Мы нашли укромное место в маленьком туристическом раю. В зарослях колючего боярышника и черноплодной рябины. Между ними уже наливалась соком волчья ягода. Серый, одревесневший боярышник тянул к нам свои молодые ветки. И зеленые, и глянцевитые, красные. У боярышника были листья, похожие на человечьи сердца, сжатые в систоле, чтобы выстрелить очередной порцией сладкой крови с выплюнутыми косточками. Он не походил на аронию. Она была альвеолами человеческих легких, но кровь ее — кисло-сладкая, вяжущая. Привязывающая до конца жизни. Мы стояли по колено в море бессмертника, а рядом таилась волчья ягода. Что она делала в этом раю?
Он вложил мне в ладонь горячую от солнца монету. Из древнего золота. До нашей эры. На ее монетном чекане были два профиля. Его и мой. Как на известной камее. Македонский умер, неохотно уступив нам место. Я рассмеялась. Торжествующе. Мы победили!
— Я люблю тебя, — сказала я.
И меня бросило в пот, как и его. Меня расплавил наш монетный чекан. Я могла обжечься о саму себя. Легко. До ожогов четвертой степени.
— Я думал, ты никогда мне этого не скажешь.
Я подняла на него глаза. Мои руки дрожали. Не пойму отчего. Он обнял меня, я его. Мы стояли в зарослях бессмертника, и я думала, как же нам с ним повезло.
— А как же ты? — спросила я. — У тебя такого нет.

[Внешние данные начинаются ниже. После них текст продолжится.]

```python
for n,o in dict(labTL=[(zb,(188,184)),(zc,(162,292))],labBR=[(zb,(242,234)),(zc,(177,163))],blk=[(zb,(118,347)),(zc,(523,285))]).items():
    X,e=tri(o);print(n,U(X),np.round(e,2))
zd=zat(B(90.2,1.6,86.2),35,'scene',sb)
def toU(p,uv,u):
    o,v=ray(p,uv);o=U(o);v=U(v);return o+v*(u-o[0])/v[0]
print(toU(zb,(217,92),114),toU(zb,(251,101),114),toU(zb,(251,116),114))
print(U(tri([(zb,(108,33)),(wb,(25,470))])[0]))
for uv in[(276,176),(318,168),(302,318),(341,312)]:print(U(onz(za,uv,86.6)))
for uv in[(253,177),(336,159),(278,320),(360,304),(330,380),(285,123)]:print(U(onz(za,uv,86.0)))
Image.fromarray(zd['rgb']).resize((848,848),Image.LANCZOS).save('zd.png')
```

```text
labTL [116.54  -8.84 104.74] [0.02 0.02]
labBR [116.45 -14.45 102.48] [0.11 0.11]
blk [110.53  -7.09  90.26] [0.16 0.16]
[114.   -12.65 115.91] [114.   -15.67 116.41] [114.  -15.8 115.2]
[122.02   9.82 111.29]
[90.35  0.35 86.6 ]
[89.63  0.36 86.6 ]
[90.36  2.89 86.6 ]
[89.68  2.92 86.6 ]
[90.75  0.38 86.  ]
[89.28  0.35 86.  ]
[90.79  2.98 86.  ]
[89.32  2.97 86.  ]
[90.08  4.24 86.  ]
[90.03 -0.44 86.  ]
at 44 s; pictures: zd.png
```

— Ты у меня всегда со мной.
Он вытащил бумажник. В нем была моя фотография. В том самом море, в последней капле древнего океана. Я смеялась во весь рот, запрокинув лицо к небу. Я смеялась, глядя на канареечно-желтое солнце и канареечные облака, и болтала ногами в воде до огромных водных фейерверков из сверкающих брызг. Такая беззаботная, легкая. Что плакать хотелось. По тому времени и по нас. По тем, кого уже нет.
Приворотный «акалай-макалай» свершился. Мы сказали друг другу — «я люблю тебя». Замкнули круг и забили гвозди в крышку собственного гроба.